Der Brauch verbreitete sich schnell über Victoria und Melbourne in ganz Australien. 1938 sah ein Radioreporter eine alte Frau, die allein in ihrer Stube bei Kerzenlicht Weihnachtslieder aus dem Radio mitsang; der Reporter fragte sich, wie viele Leute wohl am Weihnachtsabend allein singen und feiern müssten. Er hatte die zündende Idee, möglichst viele Menschen dazu zu bringen, gemeinsam die Christmas Carols bei Kerzenlicht zu singen. So eine Art Fischer-Chöre mit Kerzen.

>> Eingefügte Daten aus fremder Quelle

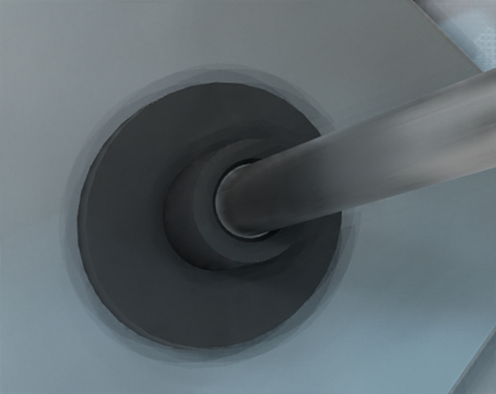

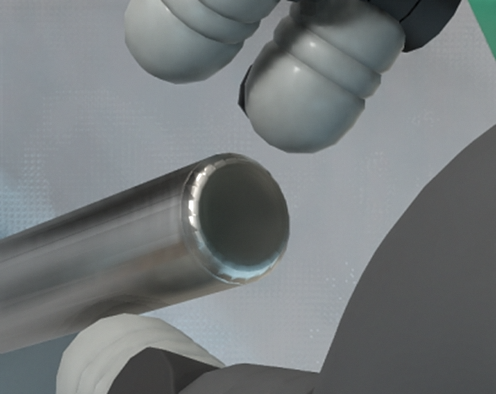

Das erste Zusammentreffen wurde sofort von 10000 Leuten besucht und war ein voller Erfolg. Nach dem 2. Weltkrieg verbreitete sich der Brauch im ganzen englischen Königreich.

Der Brauch heute

Heute ist daraus eine in der ganzen englisch-sprachigen Welt gefeierte populäre Massenveranstaltung geworden, an der viele Stars gerne mitwirken; die Hauptsache ist und bleibt aber das gemeinsame Singen. Für die Großveranstaltungen nimmt man Eintrittsgelder, der Erlös wird für wohltätige Zwecke gestiftet. Carols by Candlelight veranstaltet man aber auch in kleinerem Kreis, ähnlich, wie bei uns die Weihnachsfeiern: in jedem Betrieb, jedem Verein, vor allem aber in den Kirchengemeinden trifft man sich und singt die traditionellen Carols. Man kann diese Lieder nicht gut mit unseren Weihnachtsliedern vergleichen, sie sind häufig viel fröhlicher und temperamentvoller.

Die Zeremonie

Der Abend in der Baptistengemeinde, deren Einladung in Kapstadt wir neugierig annahmen, war für uns beeindruckend: wir wurden freudig wie alte Bekannte begrüßt (“Gäste aus Germany“ hatte man dort nicht alle Tage) und bekamen einen Kerzenhalter in die Hand gedrückt; der bestand aus einem abgeschnittenen, umgedrehten Oberteil einer Plastikflasche, in dem schon eine Kerze steckte – praktisch, denn das Wachs lief in den Halter und die Flamme konnte keinen Brand auslösen. Die Kirche war ziemlich schlicht und schmucklos, aber weihnachtlich hergerichtet mit einer Krippe, die ersichtlich von den Kindern der Gemeinde selbst gebastelt war.

Singen

Einige einführende Worten des Predigers und dann wurde gesungen- aber wie! Wer jemals Gospels gehört hat, kann sich vorstellen, was hier „Singen“ hieß. Die alten und meist auch uns bekannten englischen und internationalen Lieder wurden mit einer Inbrunst und Begeisterung gesungen, die jeden mitriss. Alle sangen mit, und wer die Texte nicht kannte, konnte sie von der Wand ablesen: ein Beamer machte es möglich.

Zum Schluss

Um die Eingangsfrage zu beantworten: auch unter Palmen und südlicher Sonne wird die Vor- und die Weihnachtszeit gefeiert; anders als bei uns, aber nicht weniger festlich.